Garret cursed softly, stretching out his long legs. “She’s about maxed out.”
“I told her to let me help shoulder this load. That it wasn’t hers to carry alone.”
Garret gave him a narrowed look. “Has she said anything to you about her father, Ray? What he did to her?”
Instantly, Reese’s gut clenched. “No,” he growled. “What happened to Shay?”
“I managed to drag it out of her over the past six months,” Garret groused. “Man, she’s tighter than Fort Knox when it comes to giving up personal intel on herself. I pride myself on being black ops, but she puts me to shame. I’d ask her a question and she’d dance around it. I’d time it such that I wasn’t pressuring her, and she began to trust me enough to tell me a few things.”
“Like what?” Reese closed his hand over the ledger, staring at the scowling vet.
Garret lifted his head. “She’s been abused. That much I know. I guess her mother, Wanda, was verbally abused by Ray until she died of breast cancer. When Shay was about eight, her father started picking on her when the mother was too ill to protect her any longer.” He sighed and shook his head. “The bastard.”
“What kind of abuse?” Reese asked in a low tone.
“Shay wasn’t specific. Said Ray was always putting her down. Telling her because she was a girl, she was nothing. He told her he wished she was a boy. He wanted a son, not a daughter.”
Clenching his teeth, Reese stared at Garret.
“I asked her once if he’d ever hit her, and she grew real quiet but wouldn’t say anything. When you looked in her eyes, you could tell. I can’t prove it because she didn’t admit to it,” Garret said. “One time, when she opened up a little to me, she was in a philosophical mood. Shay said she’d left one war zone for another.”
“What did she mean by that?”
Garret shrugged. “That maybe Ray made living under his roof a war zone for her and her mother? And she joined the Marine Corps at eighteen and got sent off to the Middle East, to another war or two.” And then he gave a shake of his head. “My old man’s an alcoholic, too. Not something I’m proud of, but when I told Shay that, she started being even more open,” he muttered. “My old man beat the shit out of me. He’d go after my mother and I’d wave him off, get him to come after me instead.”
Reese heard the pain in Garret’s deep voice, saw the shame in his eyes. “He still alive?”
“Yeah. So’s my mom. You don’t know how many times I begged her to leave him. She wouldn’t. Blows my mind.”
“So when the Army discharged you, did you go home?”
Sneering, Garret said, “Only long enough to hug my mother, pick up my clothes and my gear. My mom is a shadow of herself. There’s nothing I could do. So, I left. It’s a lousy situation. I don’t understand women. I don’t understand my parents’ marriage, if you could call it that.”

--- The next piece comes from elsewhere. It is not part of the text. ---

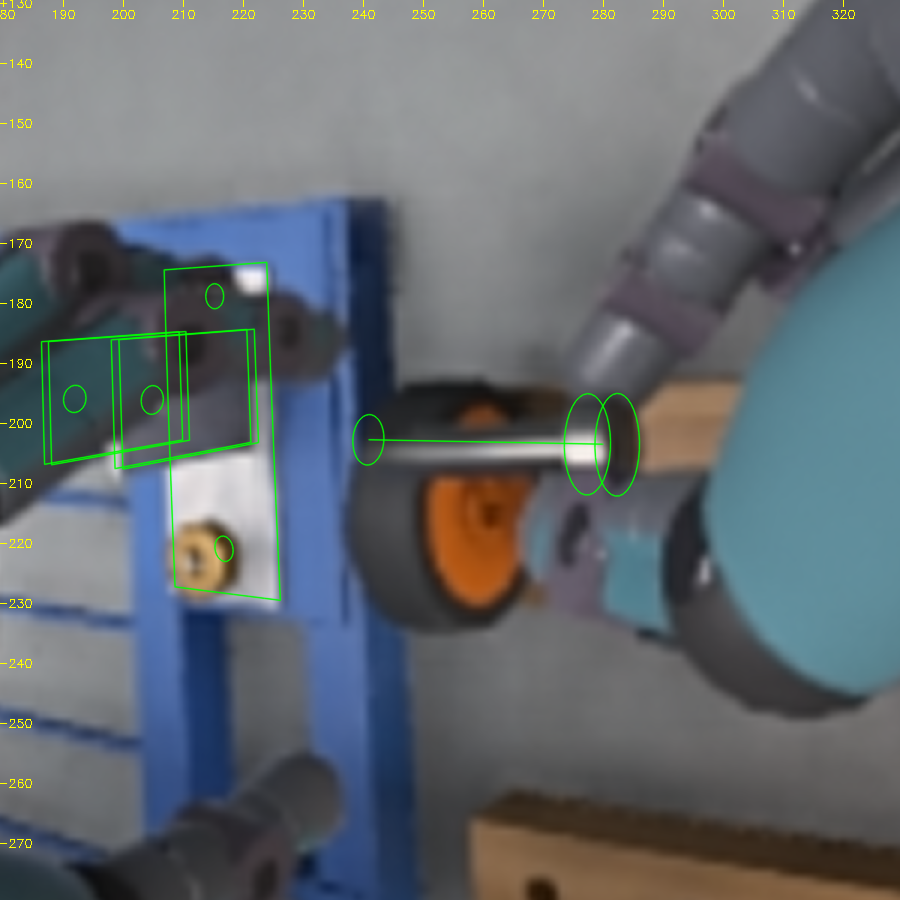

Reese gave him a sour grin. “You have a lot of company.”
Grunting, Garret muttered, “Well, Shay, in my opinion, has been abused physically and verbally. That’s my two cents’ worth, based upon my own experience.” He flexed his thick-knuckled hand. “I’d like to punch Ray Crawford out, but he’s sick and he’s not gonna get better. The worst of it is that Shay visits him three times a week. Today was one of those days. You saw how she was when she got back. The old man takes her apart with his mouth and his uncontrollable rages. He blames her for everything that’s happened to him and this broken-down excuse of a ranch.” He sighed heavily and stared across the desk at Reese. “She does so much for us. She gives us the shirt off her back to make ends meet and to give us a safe place to heal up.”
“But she isn’t safe,” Reese said quietly. “If she has to see that father of hers, it’s like someone opening a wound three times a week. Why hasn’t someone gone with her? Protected her?”
“Believe me, the three of us, once we realized what was going on, wanted to. Harper really got into it with Shay. He accused her of enabling her father by letting him continue to verbally abuse her. Told her she should walk away from him and not see him again. Man, she got furious with him. I’ve never seen her so angry.”
“But Harper was right,” Reese said darkly.
“Yeah, damn straight. In my book, Harper was dead-on.” Garret tilted his head. “You got a decent set of folks, Lockhart?”
“Yes, I do.”
“If I coulda been discharged to return to a good home, I’d sure have liked to. As it was, I became a bum walking the railroads, hitching rides on boxcars, living off the land and going deeper and deeper into quicksand by the year.” He looked around the small office. “Until Shay found me down-and-out.”
“Shay picks up us strays,” Reese agreed, his voice low with feeling.
“Why didn’t you stay home, Bro?”
“I tried. But all I did was make it hard on my folks.”